Terroristi a Venezia, la pista è balcanica

Cellule, indagini, arresti: l’onda lunga dell’integralismo islamico tra Veneto e Friuli. Ecco come è nata l'indagine che ha portato all'arresto dei quattro jihadisti

Venezia, l'arresto della cellula jihadista

 
VENEZIA. Kosovari i quattro jihadisti che volevano farsi esplodere a Venezia. Bosniaci e sloveni i tre foreign fighter che hanno vissuto tra il Bellunese e il Pordenonese e che il prossimo 11 aprile compariranno davanti al giudice.
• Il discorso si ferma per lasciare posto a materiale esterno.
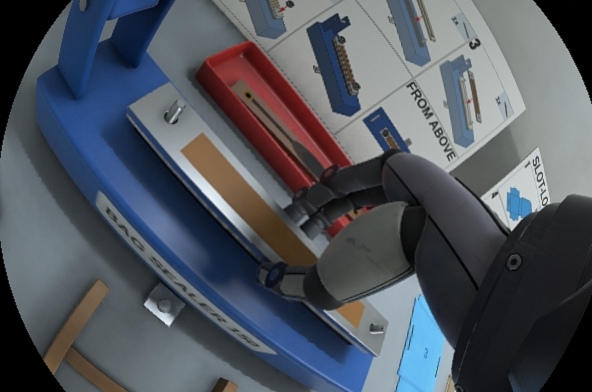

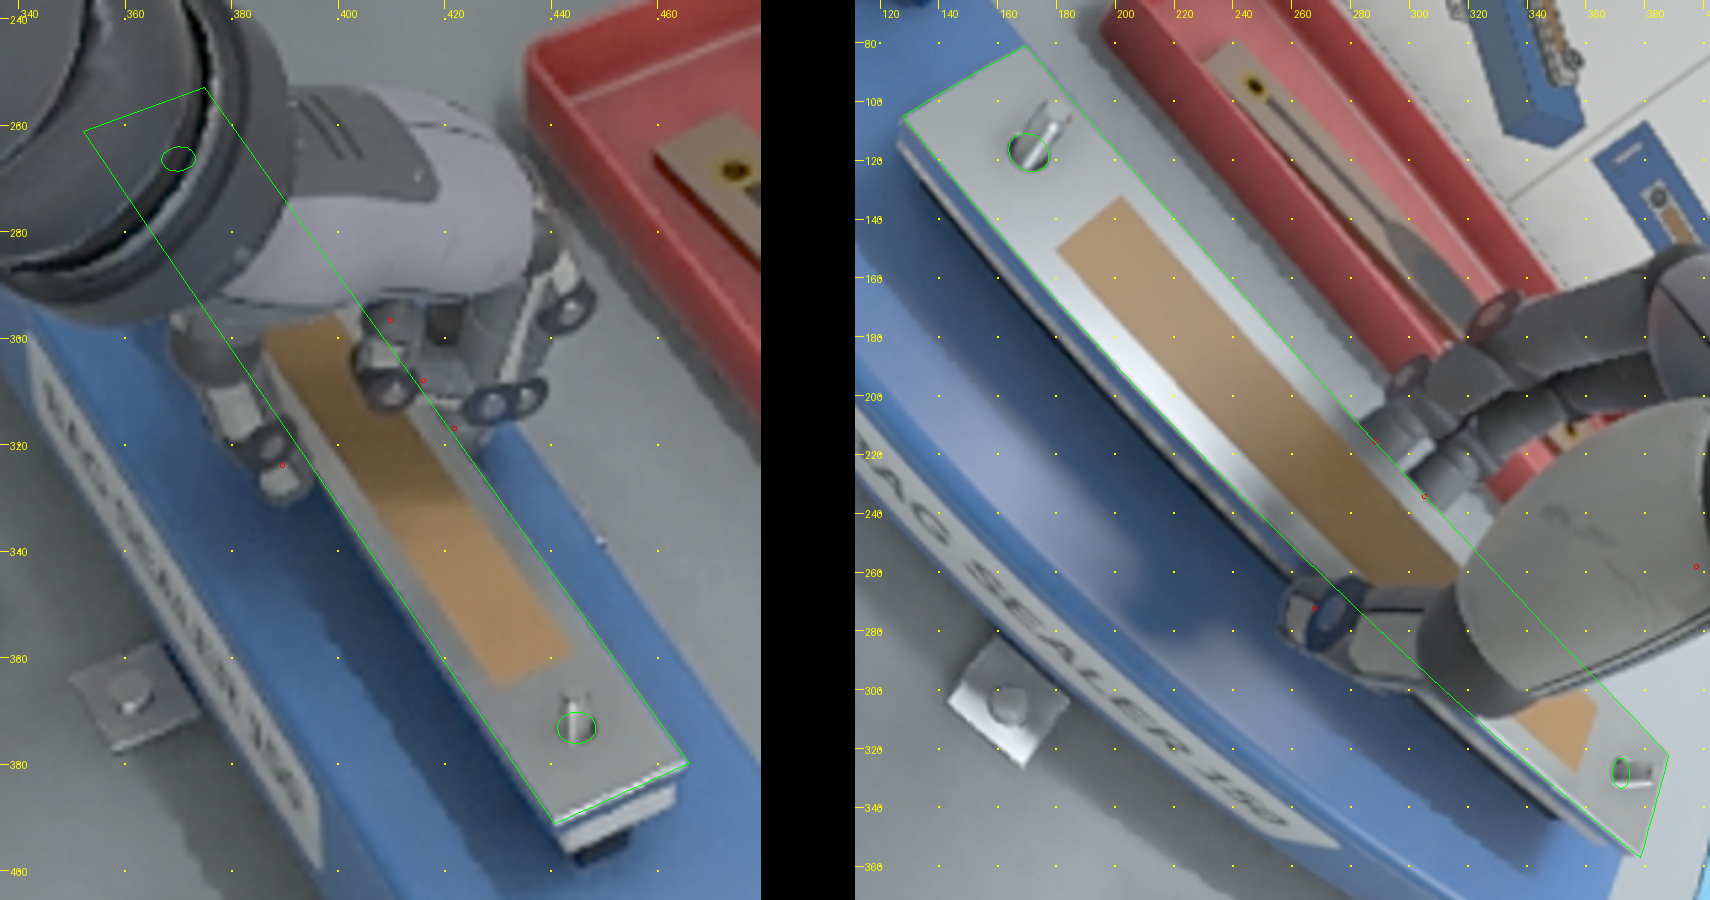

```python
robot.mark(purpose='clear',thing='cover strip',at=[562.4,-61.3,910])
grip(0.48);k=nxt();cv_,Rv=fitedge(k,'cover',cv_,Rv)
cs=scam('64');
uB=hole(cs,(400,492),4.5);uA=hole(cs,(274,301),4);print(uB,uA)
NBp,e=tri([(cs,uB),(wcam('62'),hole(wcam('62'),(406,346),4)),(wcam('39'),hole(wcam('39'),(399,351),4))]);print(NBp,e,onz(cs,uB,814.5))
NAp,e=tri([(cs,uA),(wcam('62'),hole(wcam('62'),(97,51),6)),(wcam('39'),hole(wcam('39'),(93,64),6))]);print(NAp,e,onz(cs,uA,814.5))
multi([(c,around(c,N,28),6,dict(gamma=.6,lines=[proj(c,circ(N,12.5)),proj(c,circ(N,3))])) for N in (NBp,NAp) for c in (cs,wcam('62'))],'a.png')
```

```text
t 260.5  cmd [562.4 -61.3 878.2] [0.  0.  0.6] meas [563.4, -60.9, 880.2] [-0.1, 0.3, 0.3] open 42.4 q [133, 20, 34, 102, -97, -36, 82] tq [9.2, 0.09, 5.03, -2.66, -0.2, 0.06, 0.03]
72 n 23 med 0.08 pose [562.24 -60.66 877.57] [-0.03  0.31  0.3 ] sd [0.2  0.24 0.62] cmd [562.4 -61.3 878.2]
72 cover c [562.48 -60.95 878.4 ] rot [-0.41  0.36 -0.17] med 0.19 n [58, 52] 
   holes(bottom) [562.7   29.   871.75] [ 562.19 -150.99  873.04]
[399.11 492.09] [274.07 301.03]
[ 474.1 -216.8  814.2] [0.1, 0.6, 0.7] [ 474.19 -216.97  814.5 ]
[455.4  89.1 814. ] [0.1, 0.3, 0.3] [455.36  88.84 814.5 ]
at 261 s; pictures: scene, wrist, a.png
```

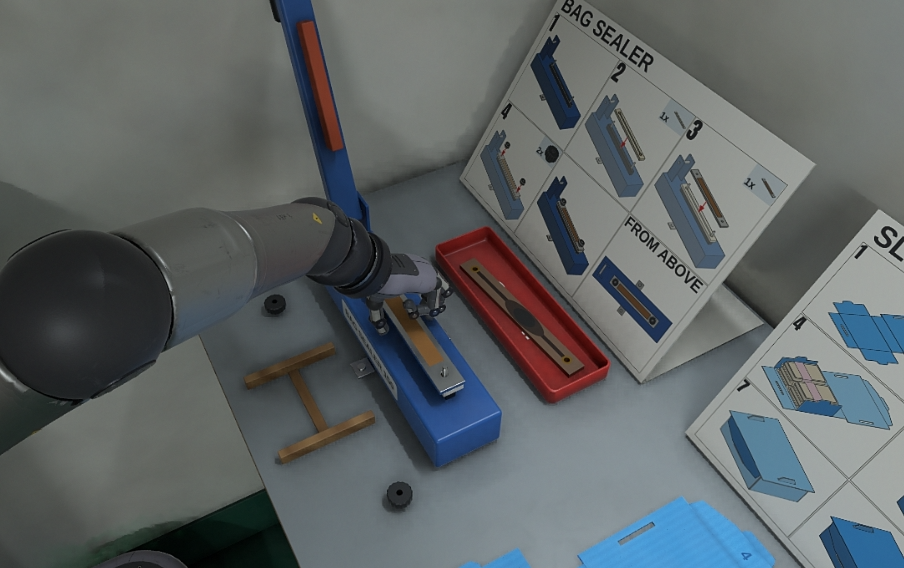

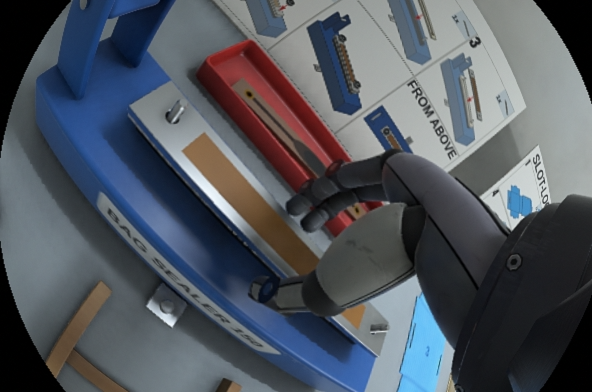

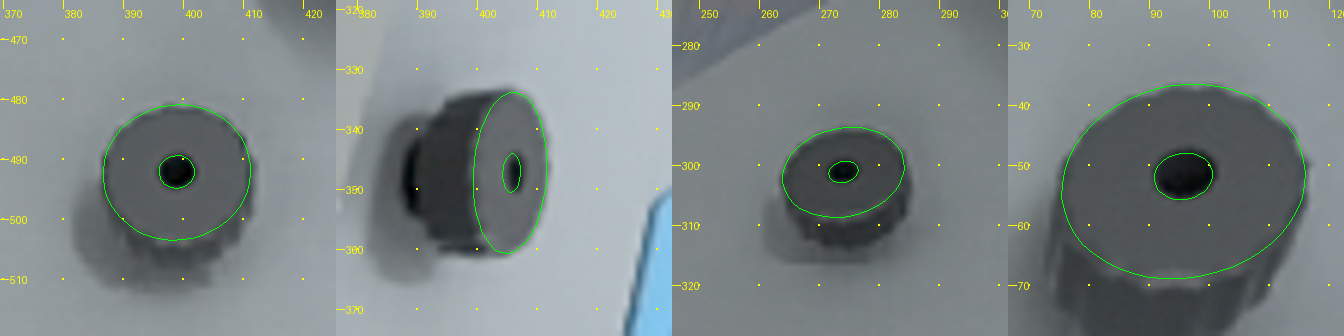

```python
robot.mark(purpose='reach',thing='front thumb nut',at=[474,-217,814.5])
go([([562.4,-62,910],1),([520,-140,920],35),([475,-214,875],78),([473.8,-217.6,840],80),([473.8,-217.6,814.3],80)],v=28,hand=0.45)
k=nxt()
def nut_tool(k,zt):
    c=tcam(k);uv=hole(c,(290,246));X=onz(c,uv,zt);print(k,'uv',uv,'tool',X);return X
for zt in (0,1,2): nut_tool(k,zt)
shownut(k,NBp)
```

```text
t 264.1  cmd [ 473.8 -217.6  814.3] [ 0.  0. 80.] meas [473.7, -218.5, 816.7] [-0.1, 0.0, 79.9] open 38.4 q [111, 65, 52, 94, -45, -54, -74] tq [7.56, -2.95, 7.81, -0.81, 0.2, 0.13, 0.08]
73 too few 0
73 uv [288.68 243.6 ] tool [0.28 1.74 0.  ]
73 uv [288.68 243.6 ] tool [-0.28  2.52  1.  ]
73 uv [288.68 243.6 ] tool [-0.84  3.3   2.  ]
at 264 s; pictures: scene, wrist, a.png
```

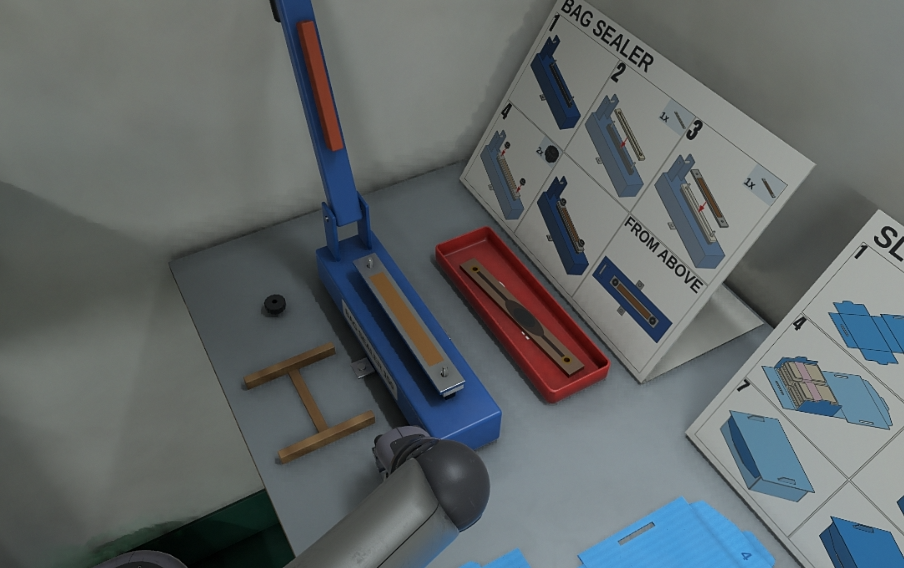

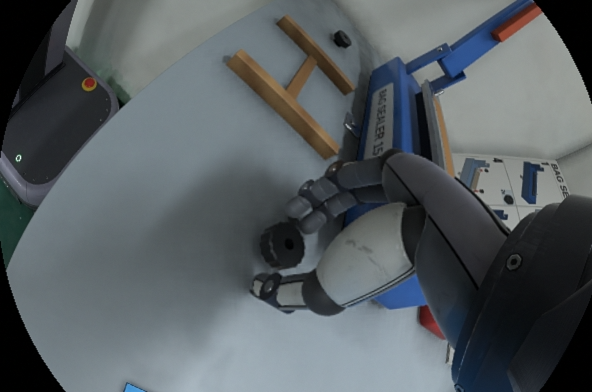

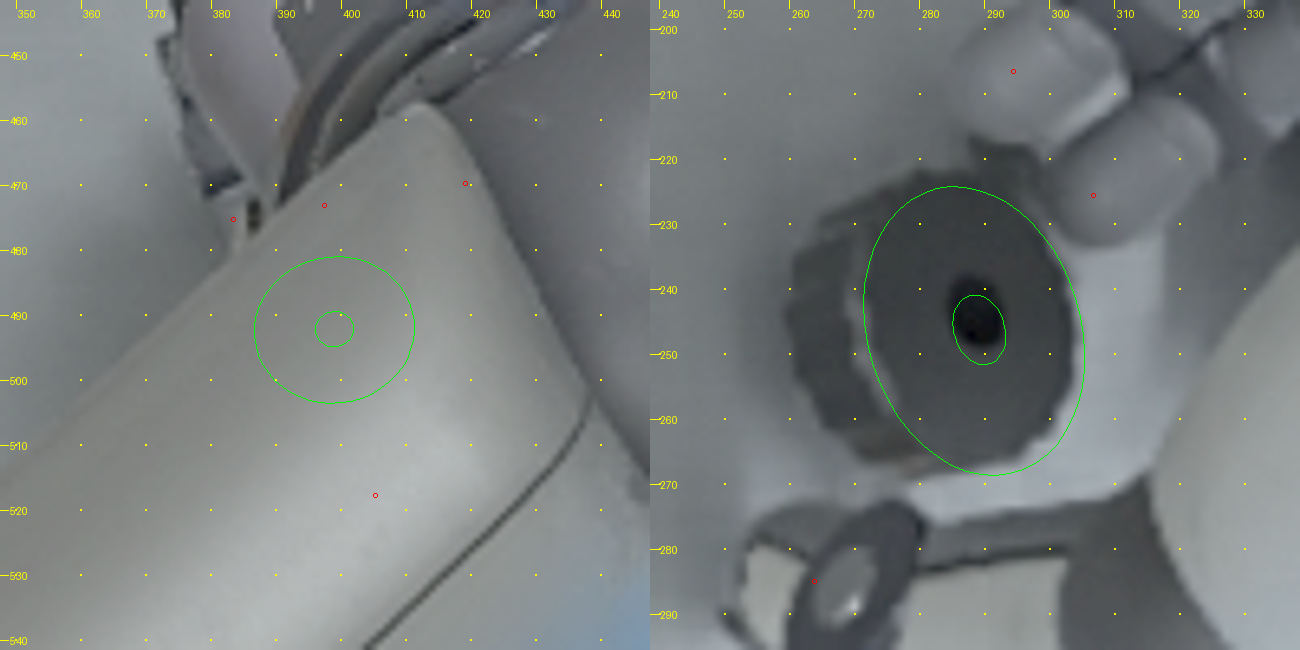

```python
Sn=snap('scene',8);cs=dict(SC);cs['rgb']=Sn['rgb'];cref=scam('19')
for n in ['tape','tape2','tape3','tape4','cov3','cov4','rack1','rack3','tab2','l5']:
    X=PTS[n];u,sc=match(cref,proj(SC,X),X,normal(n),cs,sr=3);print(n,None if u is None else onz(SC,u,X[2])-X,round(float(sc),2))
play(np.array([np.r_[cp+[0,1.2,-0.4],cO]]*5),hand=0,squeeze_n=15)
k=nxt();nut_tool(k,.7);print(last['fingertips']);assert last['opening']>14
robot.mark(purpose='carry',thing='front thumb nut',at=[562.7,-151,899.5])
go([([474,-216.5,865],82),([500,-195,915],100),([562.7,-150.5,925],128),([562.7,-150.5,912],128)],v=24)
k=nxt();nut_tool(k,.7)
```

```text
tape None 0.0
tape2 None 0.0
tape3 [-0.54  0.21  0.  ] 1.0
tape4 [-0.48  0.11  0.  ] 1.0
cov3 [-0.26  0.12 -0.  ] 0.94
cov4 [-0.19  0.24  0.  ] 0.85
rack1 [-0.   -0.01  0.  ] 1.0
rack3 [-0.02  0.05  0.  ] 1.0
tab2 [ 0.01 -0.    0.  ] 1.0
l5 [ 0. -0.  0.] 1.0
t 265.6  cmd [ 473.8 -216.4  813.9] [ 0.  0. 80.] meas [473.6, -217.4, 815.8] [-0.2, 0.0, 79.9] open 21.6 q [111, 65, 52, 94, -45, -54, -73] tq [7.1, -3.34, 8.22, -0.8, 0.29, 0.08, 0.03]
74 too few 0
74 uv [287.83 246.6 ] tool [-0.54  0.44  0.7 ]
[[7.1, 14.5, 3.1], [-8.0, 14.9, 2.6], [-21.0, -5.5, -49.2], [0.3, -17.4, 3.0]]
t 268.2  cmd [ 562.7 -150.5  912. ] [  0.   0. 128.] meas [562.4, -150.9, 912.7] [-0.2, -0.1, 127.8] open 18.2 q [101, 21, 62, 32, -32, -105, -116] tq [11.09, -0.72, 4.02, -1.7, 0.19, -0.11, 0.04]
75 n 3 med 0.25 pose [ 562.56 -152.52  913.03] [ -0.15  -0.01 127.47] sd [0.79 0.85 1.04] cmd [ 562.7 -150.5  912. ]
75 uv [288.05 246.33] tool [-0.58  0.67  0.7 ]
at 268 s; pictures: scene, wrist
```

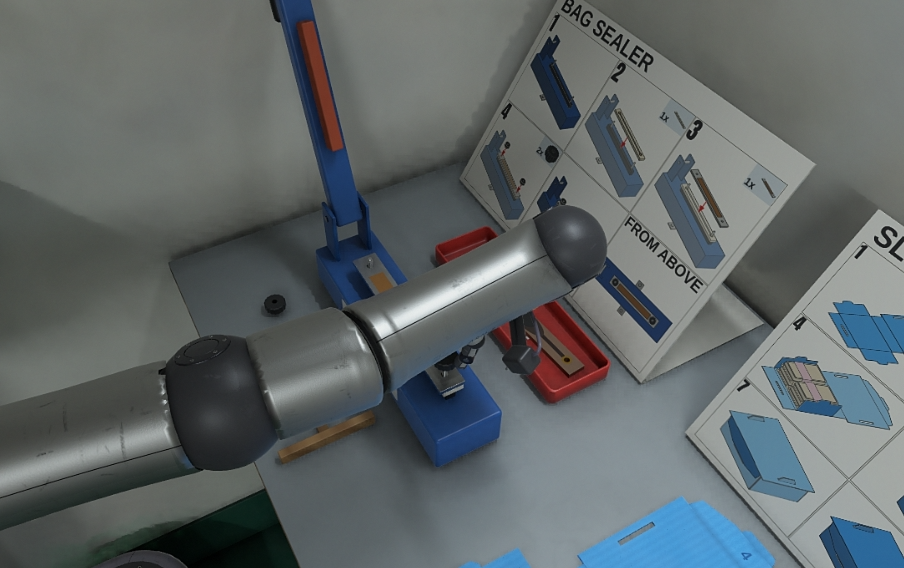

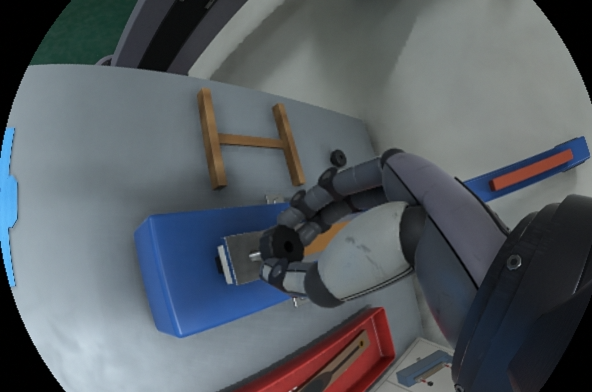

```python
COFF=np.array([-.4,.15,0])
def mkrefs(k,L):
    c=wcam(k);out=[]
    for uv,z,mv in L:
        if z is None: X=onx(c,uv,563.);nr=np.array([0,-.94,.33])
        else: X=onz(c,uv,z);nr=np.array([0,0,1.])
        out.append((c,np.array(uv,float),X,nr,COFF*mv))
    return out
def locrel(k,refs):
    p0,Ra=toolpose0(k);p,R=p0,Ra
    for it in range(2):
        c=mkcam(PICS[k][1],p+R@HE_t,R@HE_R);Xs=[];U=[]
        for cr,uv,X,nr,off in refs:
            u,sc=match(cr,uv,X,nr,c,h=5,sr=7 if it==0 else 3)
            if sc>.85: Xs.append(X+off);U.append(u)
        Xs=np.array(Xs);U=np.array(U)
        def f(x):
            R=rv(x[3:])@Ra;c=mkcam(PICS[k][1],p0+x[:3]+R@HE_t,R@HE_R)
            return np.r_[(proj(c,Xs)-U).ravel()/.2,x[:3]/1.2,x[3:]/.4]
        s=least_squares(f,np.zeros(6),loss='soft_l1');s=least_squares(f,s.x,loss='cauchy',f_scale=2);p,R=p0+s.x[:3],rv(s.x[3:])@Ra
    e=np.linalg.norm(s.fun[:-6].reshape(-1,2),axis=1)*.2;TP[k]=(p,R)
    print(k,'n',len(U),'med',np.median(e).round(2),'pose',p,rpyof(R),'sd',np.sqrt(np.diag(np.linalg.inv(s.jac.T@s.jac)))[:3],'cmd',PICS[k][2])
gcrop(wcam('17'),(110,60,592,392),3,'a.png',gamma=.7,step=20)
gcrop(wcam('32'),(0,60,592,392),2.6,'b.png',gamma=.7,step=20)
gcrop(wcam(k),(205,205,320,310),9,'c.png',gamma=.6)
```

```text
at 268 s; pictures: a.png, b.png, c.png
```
Bosniaco l’imbianchino partito nel 2014 da Longarone per la Siria portandosi dietro il figlio piccolo e poi morto in battaglia. Macedone uno dei primi espulsi, nel 2015, per i suoi legami sospetti con la Jihad. Bosniaco l’imam itinerante che varcava il confine per fare proseliti. 
 
 
Balkan connection. La provenienza geografica dei terroristi fermati nel Nordest porta alla luce una sorta di “Balkan connection”, una pista balcanica del terrore. Non è chiaro se tra i diversi gruppi ci sia un collegamento diretto, anzi, al momento gli inquirenti tendono ad escluderlo. Anche se, sottolineano alla Direzione Distrettuale Antimafia di Venezia, le indagini sono in corso. «Abbiamo fatto gli arresti, le indagini continuano», precisa Adelchi d’Ippolito, procuratore capo di Venezia. Certo è che Veneto e Friuli, corridoio con l’Est Europa, hanno visto transitare, e a volte fermarsi, diversi jihadisti di formazione balcanica. 
 
L’informativa. Lo scorso novembre un’informativa del Dipartimento dell’Amministrazione Penitenziaria avvertiva che l’Is aveva dato mandato ai mujahed kosovari e dell’area balcanica di colpire in territorio italiano. Un allarme partito dalle carceri calabresi e che le forze dell’ordine hanno tutt’altro che sottovalutato. Anche perché, nella segnalazione raccolta, si indicava ai terroristi il percorso da seguire: il passaggio attraverso il Kosovo in territorio bosniaco, dove massiccia è la presenza di comunità salafite, quindi il transito in Italia entrando a Trieste. Città dove, va ricordato, si sono fermati anche Nezirevic e Hasanagic, due imam radicali di origini bosniache.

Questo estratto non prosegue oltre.